Correlation between the sex bias level in the sex with higher expression and the gene expression level in the opposite sex. In gonadectomized flies (soma, first four panels) only male-biased genes located in the autosomes correlate with the expression level in females: the lower the expression level in females, the higher the difference between males and females. This effect is however minimal compared to gonads (last four panels), where genes linked to the autosomes that express low in females reach the highest male-biased levels. In addition, it can be seen that the effect of the gene expression level in the opposite sex over the sex bias level is insignificant for genes bound (dots) and unbound by the DCC (open squares). Blue dots male-biased genes. Red dots female-biased genes. Black lines correspond to the fitted functions (Color figure online)

Discussion

Our analyses indicate that male-biased genes are expressed higher in regions bound by the DCC than in unbound regions and in autosomes in somatic tissues (where DC takes place). This observation is incompatible with the hypothesis that DC and other chromatin remodeling proteins impede the upregulation of gene expression (Vicoso and Charlesworth 2009; Bachtrog et al. 2010). Is there any evidence supporting the hypothesis that chromatin remodeling complexes interacting with the DCC impede the upregulation of gene expression in males? Some chromatin remodeling proteins, such as ISWI, the ATAC complex, and SU(VAR)3-7, do certainly have specific roles in the X chromosomes or even interact genetically with DC (Corona et al. 2007; Carré et al. 2008; Spierer et al. 2008; Sala et al. 2011). If these proteins impeded upregulation of dosage compensated genes, we would expect dosage compensated genes to be upregulated in null flies for iswi, atac of su(var)3-7. However, mutations in these genes do not upregulate X-linked genes or even cause a generalized misregulation of the X-linked genes. Therefore, to our knowledge, there is no evidence to suggest that these proteins impede upregulation of X-linked genes in males (Bachtrog et al. 2010).

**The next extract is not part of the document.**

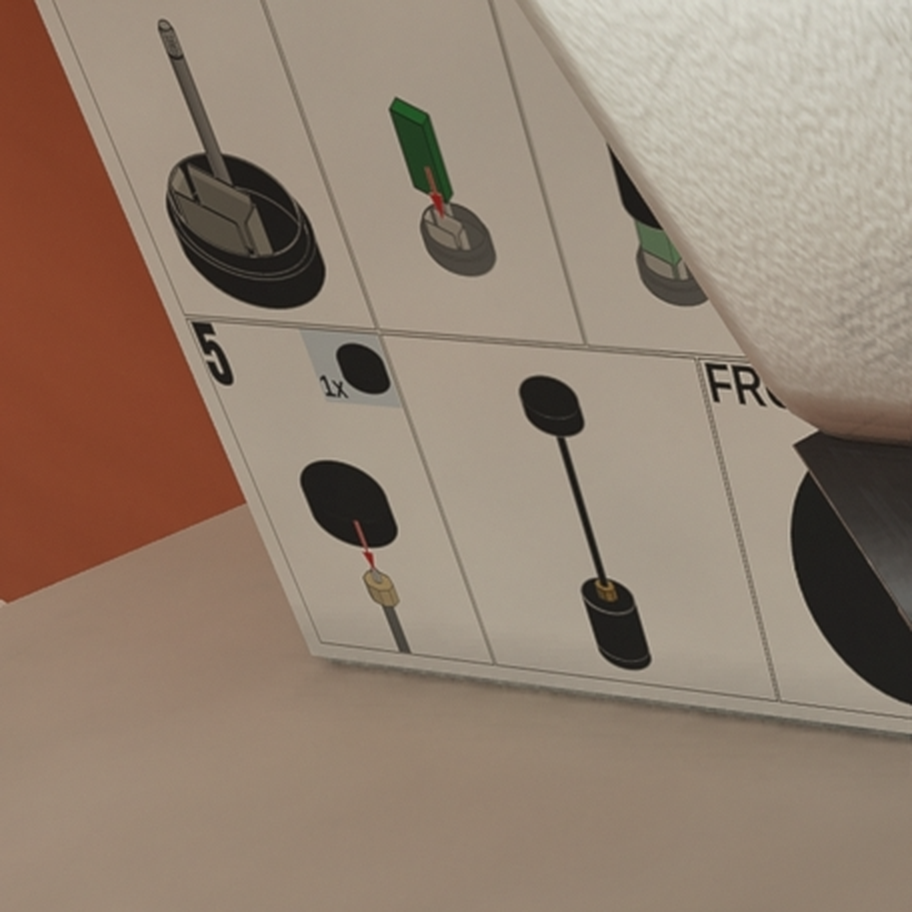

Chromatin modifications associated with DC and open chromatin structure still persist in females (Jin et al. 2000; Kind et al. 2008; Zhang and Oliver 2010; Sala et al. 2011; Brown and Bachtrog 2014). One important consequence that comes out from this feature is that silencing or downregulating gene expression may be a harder task for X-linked genes in females than for autosomal genes (Zhang and Oliver 2010). Consistently, autosomal testis-biased genes, as well as other autosomal tissue-specific genes, are enriched with repressors of gene expression in other tissues, while in the case of the X-linked genes, this trend is reduced or reversed in favor of activators of gene expression (Mikhaylova and Nurminsky 2011). In other words, because of DC, the X chromosome most likely provides an inadequate environment for genes that need repression in some tissues or females (Zhang and Oliver 2010; Mikhaylova and Nurminsky 2011). This simple model may explain why high male bias levels mainly occur on the autosomes or far from DCC (Bachtrog et al. 2010), where gene expression can be easily downregulated in females. This pattern is especially strong for testis-biased genes (Fig. 4), because testis represents the largest group of tissue-specific genes in Drosophila (Chintapalli et al. 2007) and it might extend to non-coding genes as well (Gao et al. 2014).